What 156 Conversations Taught Me About How Industries Actually Change

March 10, 2026

What 156 Conversations Taught Me About How Industries Actually Change

The First Episode Was Just Me Talking to a Microphone

July 2019. I'm in a studio in Bryan, Texas, recording what would become the InsurTech Geek Podcast — spelled "InsureTech" with an E back then — that was the common alternate spelling the industry used in the early days. First episode: 45 minutes. Just me. Explaining what the show was going to be.

My topic list that day included predictive analytics, chatbots, AI, robotics, RPA, telematics, wearables, portals, EDI, and — I said this directly — "one of my favorite topics, blockchain."

You can date that list without a timestamp. No GenAI. No LLMs. No agentic AI. Blockchain front and center. Within 18 months, I'd stopped mentioning blockchain almost entirely. Not because I planned to. Because the conversations stopped going there.

What 156 Guests Actually Taught Me

Every guest came with a specific frame. Founders, carriers, MGAs, reinsurers, data scientists, regulators, venture capitalists, loss control specialists. 156 people who agreed to sit across from me and explain how they saw the world.

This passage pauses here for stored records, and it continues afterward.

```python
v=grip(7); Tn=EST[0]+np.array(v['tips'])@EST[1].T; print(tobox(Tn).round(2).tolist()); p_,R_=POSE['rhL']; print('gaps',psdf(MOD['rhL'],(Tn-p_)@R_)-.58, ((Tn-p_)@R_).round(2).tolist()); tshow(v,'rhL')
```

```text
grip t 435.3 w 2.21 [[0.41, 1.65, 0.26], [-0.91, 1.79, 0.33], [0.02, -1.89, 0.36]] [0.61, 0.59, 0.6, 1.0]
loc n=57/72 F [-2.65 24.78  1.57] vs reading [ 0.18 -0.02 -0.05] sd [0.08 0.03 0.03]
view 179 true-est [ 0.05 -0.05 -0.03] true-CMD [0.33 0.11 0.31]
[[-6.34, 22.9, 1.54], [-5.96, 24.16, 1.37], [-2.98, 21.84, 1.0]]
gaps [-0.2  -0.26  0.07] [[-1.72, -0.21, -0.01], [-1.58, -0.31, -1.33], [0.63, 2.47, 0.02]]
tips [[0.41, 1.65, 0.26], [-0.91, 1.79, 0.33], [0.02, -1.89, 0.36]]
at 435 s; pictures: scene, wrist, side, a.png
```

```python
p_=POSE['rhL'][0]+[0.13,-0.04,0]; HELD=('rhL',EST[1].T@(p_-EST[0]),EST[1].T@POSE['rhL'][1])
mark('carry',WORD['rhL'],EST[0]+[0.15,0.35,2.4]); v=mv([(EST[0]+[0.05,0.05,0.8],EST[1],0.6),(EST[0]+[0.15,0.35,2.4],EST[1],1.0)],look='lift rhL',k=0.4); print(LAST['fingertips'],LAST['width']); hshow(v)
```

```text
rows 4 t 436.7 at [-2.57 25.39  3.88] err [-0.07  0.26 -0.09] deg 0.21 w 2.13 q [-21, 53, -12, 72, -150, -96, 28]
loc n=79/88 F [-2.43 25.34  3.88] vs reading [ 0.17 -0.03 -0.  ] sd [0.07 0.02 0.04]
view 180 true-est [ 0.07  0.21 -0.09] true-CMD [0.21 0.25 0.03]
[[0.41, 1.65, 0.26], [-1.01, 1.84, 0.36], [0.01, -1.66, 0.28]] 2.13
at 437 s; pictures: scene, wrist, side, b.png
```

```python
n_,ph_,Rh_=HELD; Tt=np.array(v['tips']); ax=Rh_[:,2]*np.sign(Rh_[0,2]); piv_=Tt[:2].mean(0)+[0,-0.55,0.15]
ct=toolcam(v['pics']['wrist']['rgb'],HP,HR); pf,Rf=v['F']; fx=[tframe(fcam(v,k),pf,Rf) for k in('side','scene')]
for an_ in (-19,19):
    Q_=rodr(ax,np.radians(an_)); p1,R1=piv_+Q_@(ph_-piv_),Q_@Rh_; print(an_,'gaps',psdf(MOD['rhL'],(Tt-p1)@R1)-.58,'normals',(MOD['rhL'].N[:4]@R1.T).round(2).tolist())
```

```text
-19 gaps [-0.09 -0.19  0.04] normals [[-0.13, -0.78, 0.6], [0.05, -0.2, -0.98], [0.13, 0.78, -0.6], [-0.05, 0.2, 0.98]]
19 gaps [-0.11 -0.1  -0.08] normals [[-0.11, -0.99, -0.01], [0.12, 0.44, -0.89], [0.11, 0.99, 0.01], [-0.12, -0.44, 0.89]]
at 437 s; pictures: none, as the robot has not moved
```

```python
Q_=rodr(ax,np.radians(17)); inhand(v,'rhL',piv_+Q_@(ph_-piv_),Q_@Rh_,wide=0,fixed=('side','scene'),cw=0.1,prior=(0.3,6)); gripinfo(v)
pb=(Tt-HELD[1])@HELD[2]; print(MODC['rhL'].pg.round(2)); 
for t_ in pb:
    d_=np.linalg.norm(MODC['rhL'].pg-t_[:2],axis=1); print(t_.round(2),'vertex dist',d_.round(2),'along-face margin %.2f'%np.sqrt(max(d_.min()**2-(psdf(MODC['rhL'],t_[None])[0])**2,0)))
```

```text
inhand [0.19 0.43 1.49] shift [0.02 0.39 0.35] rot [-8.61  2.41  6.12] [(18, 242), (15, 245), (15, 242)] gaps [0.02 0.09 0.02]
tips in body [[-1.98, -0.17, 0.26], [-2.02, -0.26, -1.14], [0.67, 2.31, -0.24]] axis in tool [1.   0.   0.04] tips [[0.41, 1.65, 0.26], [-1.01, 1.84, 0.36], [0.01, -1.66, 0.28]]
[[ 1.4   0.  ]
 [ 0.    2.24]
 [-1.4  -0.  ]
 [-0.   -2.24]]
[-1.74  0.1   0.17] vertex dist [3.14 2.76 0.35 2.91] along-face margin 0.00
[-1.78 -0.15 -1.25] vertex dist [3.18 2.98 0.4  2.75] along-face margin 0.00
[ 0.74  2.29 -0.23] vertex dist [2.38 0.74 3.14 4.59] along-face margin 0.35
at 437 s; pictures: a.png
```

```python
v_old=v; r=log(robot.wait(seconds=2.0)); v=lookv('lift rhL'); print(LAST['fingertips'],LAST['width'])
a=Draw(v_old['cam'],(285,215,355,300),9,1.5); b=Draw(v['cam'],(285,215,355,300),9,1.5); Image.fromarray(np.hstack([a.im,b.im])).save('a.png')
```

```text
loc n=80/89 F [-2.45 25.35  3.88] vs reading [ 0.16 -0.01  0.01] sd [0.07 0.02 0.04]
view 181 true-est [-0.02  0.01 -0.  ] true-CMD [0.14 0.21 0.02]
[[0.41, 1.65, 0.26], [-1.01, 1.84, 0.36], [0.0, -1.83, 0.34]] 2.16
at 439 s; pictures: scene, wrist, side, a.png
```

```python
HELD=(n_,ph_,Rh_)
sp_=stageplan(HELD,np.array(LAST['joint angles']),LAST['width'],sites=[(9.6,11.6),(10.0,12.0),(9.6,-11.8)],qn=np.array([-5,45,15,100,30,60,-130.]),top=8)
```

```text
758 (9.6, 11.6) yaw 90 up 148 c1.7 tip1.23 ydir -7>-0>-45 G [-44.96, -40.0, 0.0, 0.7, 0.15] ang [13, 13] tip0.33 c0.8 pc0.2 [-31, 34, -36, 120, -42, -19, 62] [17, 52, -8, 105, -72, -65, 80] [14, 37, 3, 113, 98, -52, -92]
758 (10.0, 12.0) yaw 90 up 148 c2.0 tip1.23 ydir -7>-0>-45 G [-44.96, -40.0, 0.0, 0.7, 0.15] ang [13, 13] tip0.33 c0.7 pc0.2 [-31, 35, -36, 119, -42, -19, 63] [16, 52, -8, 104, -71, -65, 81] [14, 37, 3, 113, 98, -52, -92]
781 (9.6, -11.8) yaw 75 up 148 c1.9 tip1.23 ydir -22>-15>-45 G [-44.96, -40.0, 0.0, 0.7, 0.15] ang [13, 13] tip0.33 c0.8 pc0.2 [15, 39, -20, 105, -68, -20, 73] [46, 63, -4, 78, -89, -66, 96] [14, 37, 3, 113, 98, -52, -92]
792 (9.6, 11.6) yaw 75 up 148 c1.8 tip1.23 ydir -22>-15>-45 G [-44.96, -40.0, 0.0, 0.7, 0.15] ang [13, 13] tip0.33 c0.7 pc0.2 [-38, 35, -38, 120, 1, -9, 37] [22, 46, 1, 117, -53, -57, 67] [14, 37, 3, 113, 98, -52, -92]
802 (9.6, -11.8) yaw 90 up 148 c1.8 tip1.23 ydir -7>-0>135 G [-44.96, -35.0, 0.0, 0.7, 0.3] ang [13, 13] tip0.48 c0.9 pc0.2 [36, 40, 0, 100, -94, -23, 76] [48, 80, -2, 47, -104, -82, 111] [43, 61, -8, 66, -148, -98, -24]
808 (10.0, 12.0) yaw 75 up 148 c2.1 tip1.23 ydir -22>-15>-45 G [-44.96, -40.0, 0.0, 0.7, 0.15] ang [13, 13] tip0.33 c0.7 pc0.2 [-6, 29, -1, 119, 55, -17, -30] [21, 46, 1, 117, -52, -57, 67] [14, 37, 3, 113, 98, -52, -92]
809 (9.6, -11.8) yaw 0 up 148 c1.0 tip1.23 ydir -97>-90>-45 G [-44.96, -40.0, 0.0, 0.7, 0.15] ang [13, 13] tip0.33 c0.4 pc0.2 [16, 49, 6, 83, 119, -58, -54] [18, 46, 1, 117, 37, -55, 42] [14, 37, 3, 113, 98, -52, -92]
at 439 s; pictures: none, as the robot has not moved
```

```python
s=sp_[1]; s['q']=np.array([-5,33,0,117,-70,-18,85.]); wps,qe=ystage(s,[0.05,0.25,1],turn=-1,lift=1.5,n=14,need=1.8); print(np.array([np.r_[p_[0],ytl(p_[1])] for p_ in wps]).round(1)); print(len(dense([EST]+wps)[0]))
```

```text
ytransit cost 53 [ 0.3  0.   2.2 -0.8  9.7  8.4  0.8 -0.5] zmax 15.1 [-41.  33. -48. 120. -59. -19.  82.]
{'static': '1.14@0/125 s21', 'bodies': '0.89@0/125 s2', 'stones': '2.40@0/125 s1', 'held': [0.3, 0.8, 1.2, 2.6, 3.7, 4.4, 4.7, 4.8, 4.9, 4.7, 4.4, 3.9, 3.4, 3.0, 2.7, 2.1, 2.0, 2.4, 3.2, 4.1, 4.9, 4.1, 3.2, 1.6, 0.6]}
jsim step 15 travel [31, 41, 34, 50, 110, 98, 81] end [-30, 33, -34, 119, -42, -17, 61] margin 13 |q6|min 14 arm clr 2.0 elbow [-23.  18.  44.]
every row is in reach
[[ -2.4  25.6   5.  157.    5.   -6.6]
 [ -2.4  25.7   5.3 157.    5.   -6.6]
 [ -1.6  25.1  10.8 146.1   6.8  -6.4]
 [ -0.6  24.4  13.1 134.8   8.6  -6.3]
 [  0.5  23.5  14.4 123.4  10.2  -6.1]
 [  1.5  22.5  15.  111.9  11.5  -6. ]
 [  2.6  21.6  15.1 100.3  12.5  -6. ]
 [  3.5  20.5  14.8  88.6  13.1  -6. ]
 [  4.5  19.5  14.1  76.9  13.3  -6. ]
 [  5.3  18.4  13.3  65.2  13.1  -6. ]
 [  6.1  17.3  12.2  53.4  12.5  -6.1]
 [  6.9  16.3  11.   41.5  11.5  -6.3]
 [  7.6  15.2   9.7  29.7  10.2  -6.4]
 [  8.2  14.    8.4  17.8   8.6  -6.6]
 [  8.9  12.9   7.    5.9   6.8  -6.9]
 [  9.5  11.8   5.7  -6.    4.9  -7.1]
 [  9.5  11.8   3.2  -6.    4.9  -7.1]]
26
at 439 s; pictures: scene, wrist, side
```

Here's what happens when you do that many conversations over seven years: you start hearing what's signal and what's noise. It's not complicated. When 12 separate founders in 12 separate episodes — none of whom knew what the others said — all tell you the same thing, that's signal. When one charismatic person says something provocative and the next 20 people never bring it up? That's one person having an opinion.

The blockchain conversation disappeared exactly that way. The GenAI conversation arrived exactly that way — slow at first, then suddenly everyone, then I had to start asking people to slow down and explain what they were actually doing with it, not what they hoped it would do.

Industries Don't Change in Straight Lines

What the podcast revealed, across seven years, is that insurtech didn't disrupt insurance. It went through a cycle. Hype. Hangover. Consolidation. Adoption. That's not a criticism — that's just how it works. Every industry that's actually changed has gone through some version of that sequence.

The hype phase sounds like revolution. Everyone's going to be disrupted. Incumbents are dinosaurs. The startups are going to eat the market.

Then the hangover. Capital gets expensive. Burn rates matter. Companies that had valuations built on optimism have to build actual books of business. Some don't make it.

Then consolidation — the ones who were quietly building real things while everyone else was pitching press releases start to look a lot smarter.

Then adoption. Not disruption. Adoption. The carriers are still here. The MGAs are still here. But the way they operate looks different than it did in 2019.

The people who are most right about where industries are going are rarely the ones shouting about disruption. They're the ones quietly building for 10-year adoption curves. — James Benham

I've said this out loud probably a dozen times in the last two years. It's the thing I wish I'd understood better when I started the show.

Why the Book Had to Happen

I started writing Geek Out: Ten Years of InsurTech, Told by the People Who Built It because I realized what we'd actually built wasn't just a podcast. It was a longitudinal dataset. 174 episodes of people telling us what they believed, when they believed it, and why.

That's rare. Most industry coverage is a snapshot. We had a time series. You could watch the conversation about usage-based insurance shift from "this is coming" to "we're doing this" to "we're learning what works." You could watch the language around AI change three distinct times — the pre-GenAI version, the ChatGPT-shock version, and the "okay let's actually implement something" version.

Pattern-level learning is different from episode-level learning. Any single conversation can be misleading. Patterns across 156 conversations are much harder to argue with.

The Thing I Got Wrong

I started this show thinking the most interesting guests would be the ones with the boldest predictions. I was wrong. The most useful guests were the ones who'd been wrong before and knew it. The people who had clear-eyed views on where things were, not just where they hoped things were going.

The loudest voices in any industry moment are usually the ones least equipped to tell you what actually sticks. The people doing the slow, unglamorous work of integrating new tech into 40-year-old systems, dealing with state regulators, training underwriters to trust a model — those are the people who understand adoption. They're just not as fun to quote in a headline.

Seven years in, I'd take a boring guest who's built something real over a charismatic founder promising revolution every single time. The revolution always takes longer than the pitch deck says. The boring people are usually still around when it arrives.